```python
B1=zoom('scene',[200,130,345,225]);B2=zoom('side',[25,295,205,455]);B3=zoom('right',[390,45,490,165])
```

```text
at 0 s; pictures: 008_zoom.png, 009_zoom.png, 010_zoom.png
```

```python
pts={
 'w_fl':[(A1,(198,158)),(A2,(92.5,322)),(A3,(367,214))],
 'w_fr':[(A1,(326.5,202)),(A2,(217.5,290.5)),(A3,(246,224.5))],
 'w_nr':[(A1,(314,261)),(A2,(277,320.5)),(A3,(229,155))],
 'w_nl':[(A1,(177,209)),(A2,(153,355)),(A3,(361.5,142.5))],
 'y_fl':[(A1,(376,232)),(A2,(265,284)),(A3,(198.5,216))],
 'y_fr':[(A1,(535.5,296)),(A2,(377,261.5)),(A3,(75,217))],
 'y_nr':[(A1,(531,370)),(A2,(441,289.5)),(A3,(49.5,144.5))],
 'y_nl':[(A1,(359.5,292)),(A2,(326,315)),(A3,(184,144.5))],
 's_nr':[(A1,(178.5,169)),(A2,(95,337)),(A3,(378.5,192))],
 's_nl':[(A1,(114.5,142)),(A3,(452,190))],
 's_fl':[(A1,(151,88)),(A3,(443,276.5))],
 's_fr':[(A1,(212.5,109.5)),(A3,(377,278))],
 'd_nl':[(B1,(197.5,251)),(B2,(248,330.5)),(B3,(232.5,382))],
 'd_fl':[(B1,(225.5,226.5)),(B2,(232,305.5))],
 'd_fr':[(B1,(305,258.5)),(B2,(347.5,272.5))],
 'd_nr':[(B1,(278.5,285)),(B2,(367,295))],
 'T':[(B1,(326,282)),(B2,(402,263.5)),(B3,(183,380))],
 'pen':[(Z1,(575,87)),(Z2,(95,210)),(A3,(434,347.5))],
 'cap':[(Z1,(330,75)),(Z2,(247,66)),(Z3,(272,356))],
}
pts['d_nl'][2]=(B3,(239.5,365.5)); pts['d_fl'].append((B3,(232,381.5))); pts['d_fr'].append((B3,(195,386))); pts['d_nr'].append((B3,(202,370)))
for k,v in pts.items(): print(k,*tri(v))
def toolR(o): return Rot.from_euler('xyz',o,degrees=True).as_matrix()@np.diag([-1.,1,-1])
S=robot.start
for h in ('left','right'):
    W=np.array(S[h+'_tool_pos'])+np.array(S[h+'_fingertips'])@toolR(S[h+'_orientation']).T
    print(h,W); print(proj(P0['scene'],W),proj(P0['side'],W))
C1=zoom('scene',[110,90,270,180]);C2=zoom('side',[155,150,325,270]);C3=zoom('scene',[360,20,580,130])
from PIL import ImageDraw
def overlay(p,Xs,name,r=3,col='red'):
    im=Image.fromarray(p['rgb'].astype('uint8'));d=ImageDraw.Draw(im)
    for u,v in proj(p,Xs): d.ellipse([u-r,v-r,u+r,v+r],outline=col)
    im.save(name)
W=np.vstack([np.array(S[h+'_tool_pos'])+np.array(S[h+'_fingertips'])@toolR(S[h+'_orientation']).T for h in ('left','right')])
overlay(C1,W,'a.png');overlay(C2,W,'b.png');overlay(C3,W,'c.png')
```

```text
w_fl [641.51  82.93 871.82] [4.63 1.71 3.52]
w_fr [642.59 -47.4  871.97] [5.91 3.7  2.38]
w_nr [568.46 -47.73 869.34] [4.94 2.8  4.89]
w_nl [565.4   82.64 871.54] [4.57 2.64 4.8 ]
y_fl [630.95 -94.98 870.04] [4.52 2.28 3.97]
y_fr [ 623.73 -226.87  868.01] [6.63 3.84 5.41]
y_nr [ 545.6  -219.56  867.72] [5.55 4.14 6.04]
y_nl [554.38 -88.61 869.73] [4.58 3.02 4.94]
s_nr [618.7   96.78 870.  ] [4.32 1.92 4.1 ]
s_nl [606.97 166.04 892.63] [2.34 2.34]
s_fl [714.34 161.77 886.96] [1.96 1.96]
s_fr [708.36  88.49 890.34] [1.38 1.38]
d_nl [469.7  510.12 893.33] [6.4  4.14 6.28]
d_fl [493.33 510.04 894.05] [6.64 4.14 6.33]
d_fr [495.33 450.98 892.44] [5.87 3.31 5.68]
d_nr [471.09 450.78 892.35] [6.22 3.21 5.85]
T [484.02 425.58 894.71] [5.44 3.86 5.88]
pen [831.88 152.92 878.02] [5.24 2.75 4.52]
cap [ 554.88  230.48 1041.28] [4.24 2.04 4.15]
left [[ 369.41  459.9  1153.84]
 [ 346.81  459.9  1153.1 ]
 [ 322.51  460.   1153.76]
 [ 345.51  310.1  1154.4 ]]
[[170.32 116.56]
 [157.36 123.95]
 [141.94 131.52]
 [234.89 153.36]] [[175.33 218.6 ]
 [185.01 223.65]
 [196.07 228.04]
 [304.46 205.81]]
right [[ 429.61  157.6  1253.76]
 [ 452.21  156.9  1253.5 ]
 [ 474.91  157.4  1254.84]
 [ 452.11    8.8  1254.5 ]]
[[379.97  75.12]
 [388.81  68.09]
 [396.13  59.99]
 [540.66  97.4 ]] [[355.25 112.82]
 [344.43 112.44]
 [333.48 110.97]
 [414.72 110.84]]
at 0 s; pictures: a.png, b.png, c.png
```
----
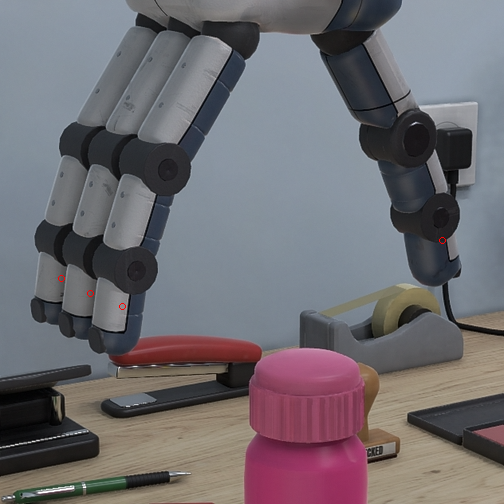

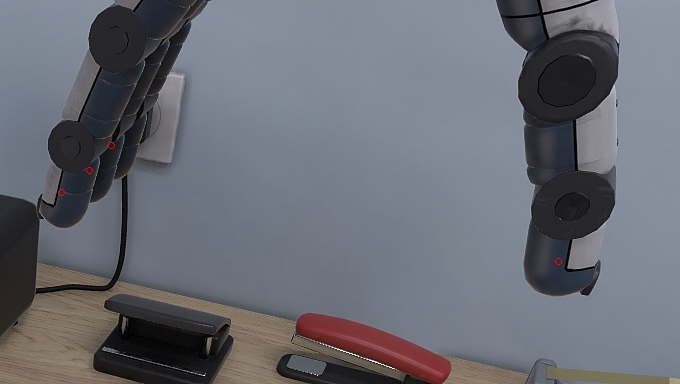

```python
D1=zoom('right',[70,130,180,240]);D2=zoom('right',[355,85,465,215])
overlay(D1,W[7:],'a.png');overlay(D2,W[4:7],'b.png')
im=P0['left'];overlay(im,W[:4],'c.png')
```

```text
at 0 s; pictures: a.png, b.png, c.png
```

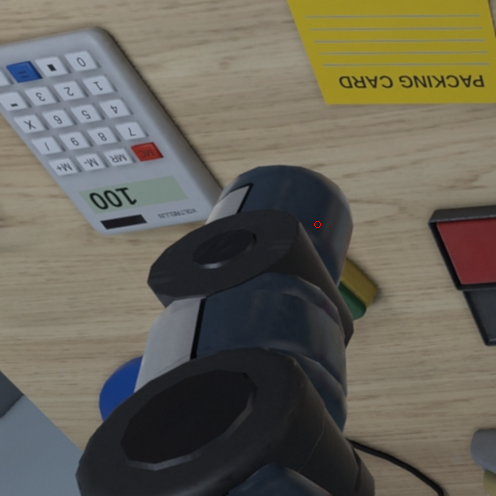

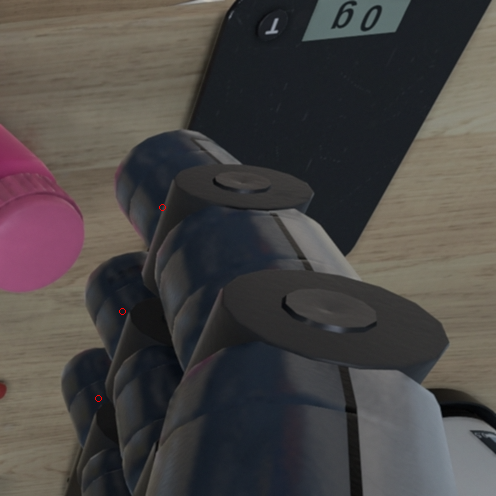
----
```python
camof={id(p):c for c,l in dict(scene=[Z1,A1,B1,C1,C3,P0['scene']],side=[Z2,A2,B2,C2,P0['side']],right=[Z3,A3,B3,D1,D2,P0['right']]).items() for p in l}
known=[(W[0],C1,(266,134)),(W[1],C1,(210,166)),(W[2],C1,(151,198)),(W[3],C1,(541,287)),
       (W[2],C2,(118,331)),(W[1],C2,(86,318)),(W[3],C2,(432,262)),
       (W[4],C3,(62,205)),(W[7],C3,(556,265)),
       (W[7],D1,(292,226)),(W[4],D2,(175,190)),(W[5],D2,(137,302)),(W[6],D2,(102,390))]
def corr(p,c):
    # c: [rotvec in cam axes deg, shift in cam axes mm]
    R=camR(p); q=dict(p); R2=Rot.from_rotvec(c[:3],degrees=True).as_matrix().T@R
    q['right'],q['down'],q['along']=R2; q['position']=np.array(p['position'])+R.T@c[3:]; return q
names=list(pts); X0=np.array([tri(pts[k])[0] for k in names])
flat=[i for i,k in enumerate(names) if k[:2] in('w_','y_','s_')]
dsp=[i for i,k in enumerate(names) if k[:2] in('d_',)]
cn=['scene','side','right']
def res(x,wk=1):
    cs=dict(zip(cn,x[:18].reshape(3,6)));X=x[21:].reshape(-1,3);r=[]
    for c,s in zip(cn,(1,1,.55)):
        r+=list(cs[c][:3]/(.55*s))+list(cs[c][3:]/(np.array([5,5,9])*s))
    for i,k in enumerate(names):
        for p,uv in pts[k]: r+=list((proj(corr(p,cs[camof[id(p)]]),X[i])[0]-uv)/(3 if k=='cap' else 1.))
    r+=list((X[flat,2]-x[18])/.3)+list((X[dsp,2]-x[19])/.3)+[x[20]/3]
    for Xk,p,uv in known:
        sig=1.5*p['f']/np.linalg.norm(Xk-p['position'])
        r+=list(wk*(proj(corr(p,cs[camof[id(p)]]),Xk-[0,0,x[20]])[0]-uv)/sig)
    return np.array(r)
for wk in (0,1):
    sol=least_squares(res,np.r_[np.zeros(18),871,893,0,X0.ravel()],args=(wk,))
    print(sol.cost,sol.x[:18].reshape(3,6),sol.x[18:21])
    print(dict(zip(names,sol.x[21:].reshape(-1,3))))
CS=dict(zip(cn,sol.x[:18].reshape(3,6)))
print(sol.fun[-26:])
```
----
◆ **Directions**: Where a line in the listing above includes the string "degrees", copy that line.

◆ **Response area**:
def toolR(o): return Rot.from_euler('xyz',o,degrees=True).as_matrix()@np.diag([-1.,1,-1])
    R=camR(p); q=dict(p); R2=Rot.from_rotvec(c[:3],degrees=True).as_matrix().T@R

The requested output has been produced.